Our last example shows a volatility smile that occurs when the asset is decidedly bearish.

We can see that the implied volatility is highest when we have a reduction in spot prices; the bias of the smile is shifted to the left.

Conclusion

The problem with volatility smiles is that on their own, they cannot be used as the only tool of analysis of market mood. The trader has to use other indicators to back up the information provided by the volatility smile before deciding on a trade. In addition, volatility smiles charts are not readily available, and can only be obtained through the use of special software, which will obtain price data in order to plot the smile.

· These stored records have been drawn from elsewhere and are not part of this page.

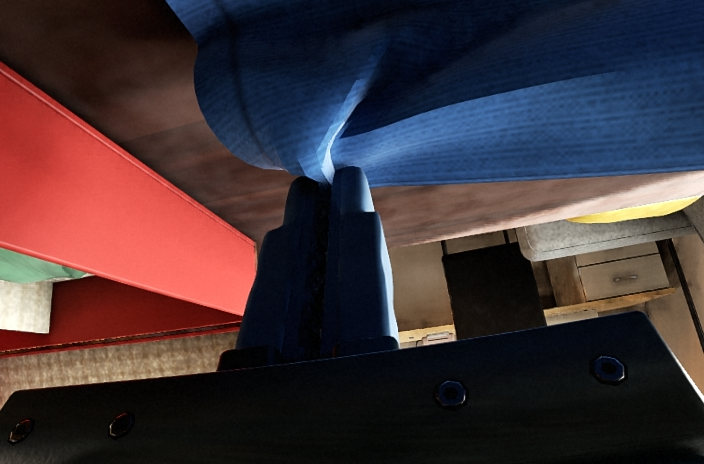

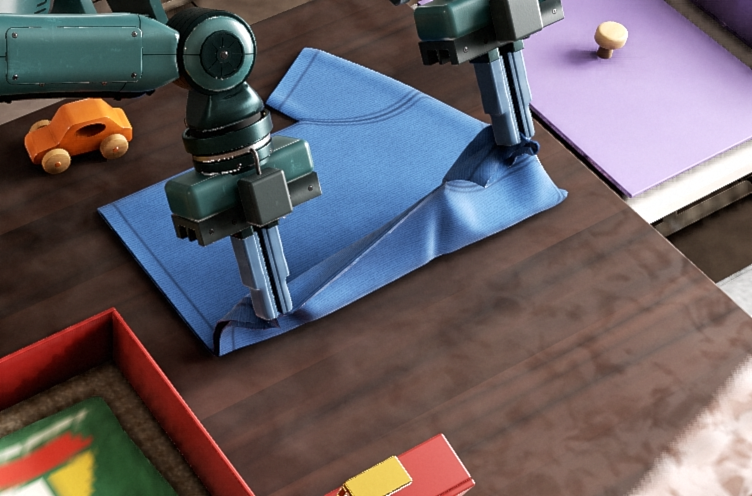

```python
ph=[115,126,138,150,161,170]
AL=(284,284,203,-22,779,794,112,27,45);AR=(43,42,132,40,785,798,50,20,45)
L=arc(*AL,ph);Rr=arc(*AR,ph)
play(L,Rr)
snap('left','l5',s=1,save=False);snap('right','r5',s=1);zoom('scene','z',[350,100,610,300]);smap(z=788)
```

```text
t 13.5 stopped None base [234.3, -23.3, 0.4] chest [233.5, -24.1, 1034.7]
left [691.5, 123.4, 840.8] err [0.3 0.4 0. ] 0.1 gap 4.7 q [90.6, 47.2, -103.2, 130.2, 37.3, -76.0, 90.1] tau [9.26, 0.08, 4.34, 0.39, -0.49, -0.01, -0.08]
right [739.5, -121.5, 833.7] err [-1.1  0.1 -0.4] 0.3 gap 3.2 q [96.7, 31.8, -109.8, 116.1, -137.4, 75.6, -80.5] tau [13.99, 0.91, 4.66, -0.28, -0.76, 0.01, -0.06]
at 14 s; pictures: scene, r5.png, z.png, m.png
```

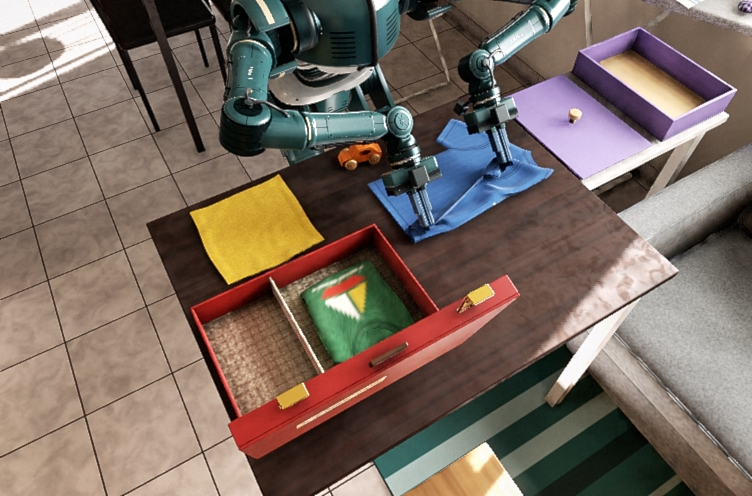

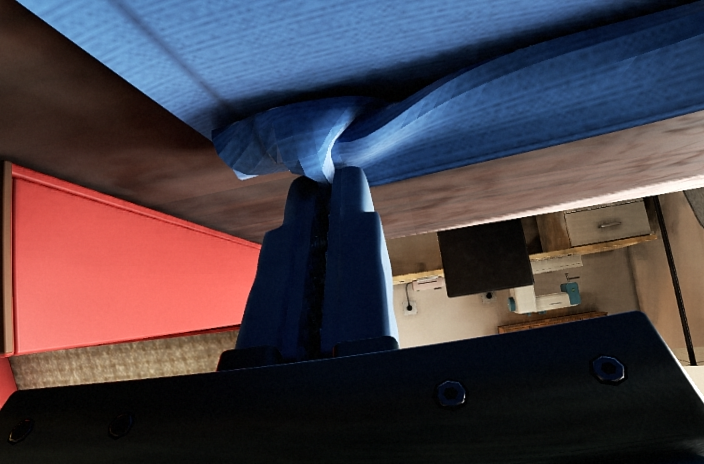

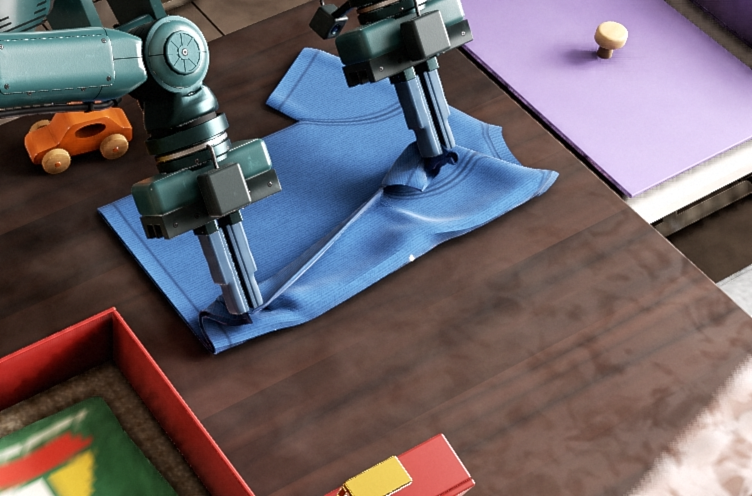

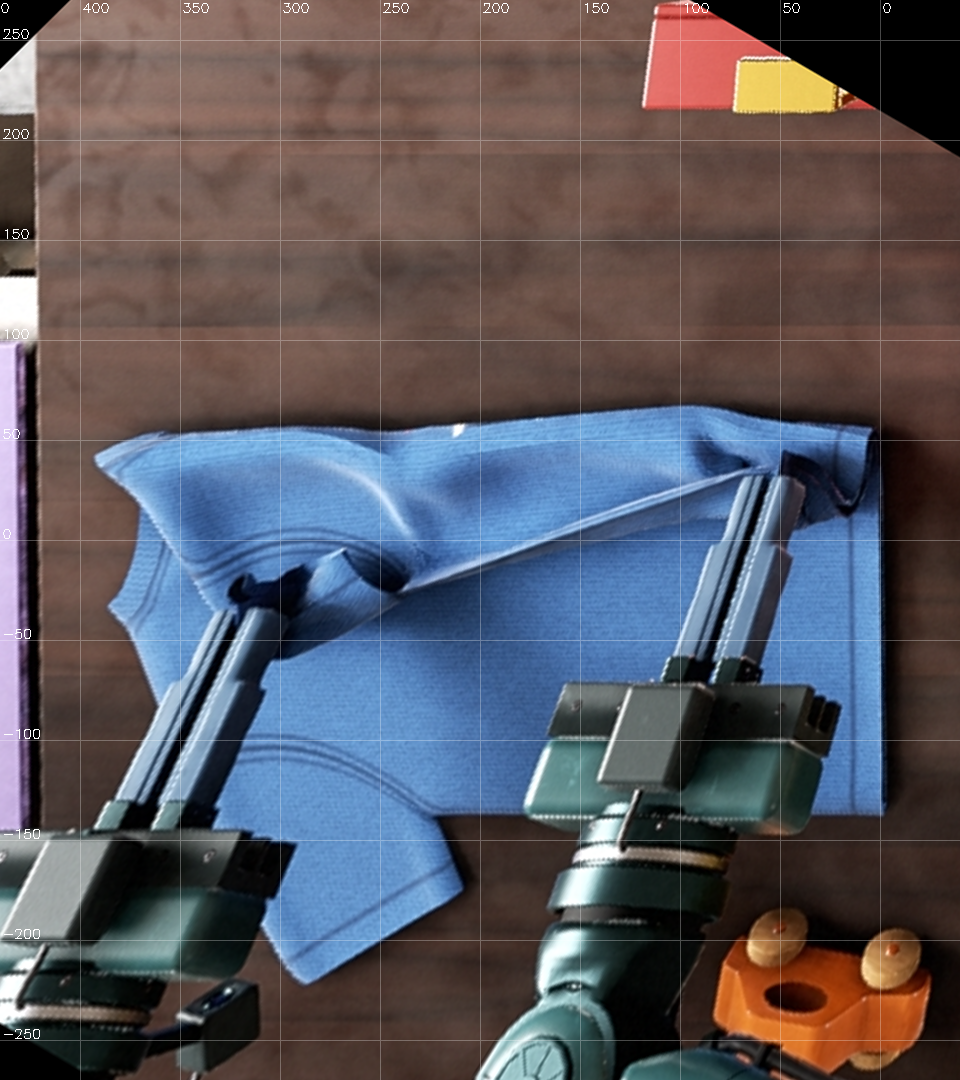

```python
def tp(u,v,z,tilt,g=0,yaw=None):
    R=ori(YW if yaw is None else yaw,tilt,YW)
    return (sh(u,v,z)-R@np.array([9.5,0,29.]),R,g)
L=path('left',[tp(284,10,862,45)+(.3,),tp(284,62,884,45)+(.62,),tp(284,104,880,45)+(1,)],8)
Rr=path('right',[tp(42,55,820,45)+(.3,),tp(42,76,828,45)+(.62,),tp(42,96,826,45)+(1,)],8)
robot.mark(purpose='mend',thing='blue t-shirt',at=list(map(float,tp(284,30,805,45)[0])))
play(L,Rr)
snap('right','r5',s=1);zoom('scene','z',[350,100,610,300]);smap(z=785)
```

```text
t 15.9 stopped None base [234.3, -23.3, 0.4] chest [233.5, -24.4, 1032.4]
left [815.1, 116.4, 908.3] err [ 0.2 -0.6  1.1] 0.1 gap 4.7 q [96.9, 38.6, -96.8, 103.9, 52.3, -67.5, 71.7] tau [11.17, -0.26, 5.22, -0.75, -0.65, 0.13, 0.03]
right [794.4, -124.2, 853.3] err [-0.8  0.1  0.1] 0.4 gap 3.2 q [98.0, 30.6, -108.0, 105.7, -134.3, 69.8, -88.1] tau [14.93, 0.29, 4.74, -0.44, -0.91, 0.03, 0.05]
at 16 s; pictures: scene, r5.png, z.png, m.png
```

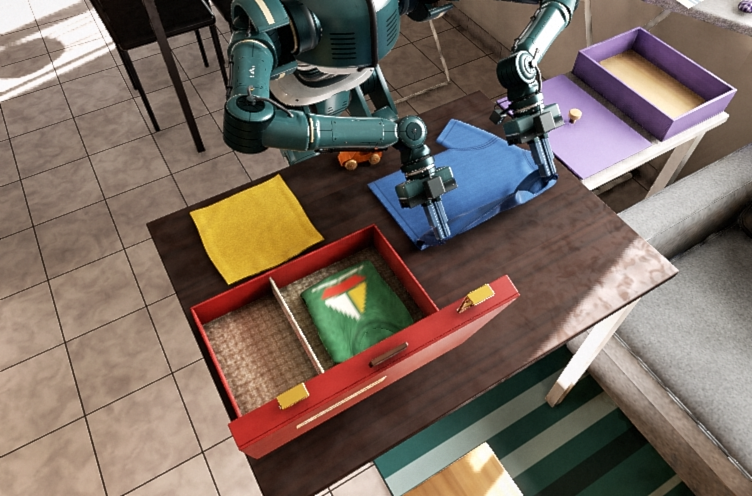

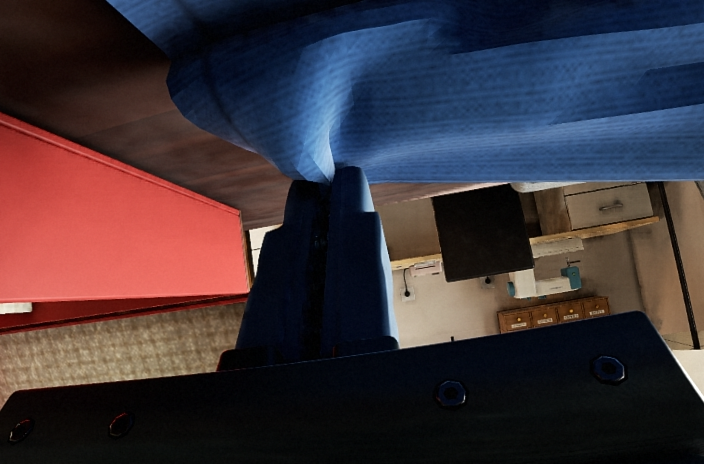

Traders can use different strategies to make profit from the volatility smile setup. The key to successfully deploying this in the binary options market is to be able to detect when the volatility smile is either cheap or at a premium relative to the at-the-money implied volatility.  Different tools should be used by the trader to gauge the direction of the volatility smile, in order to enhance the potential for profiting from them in the binary options market.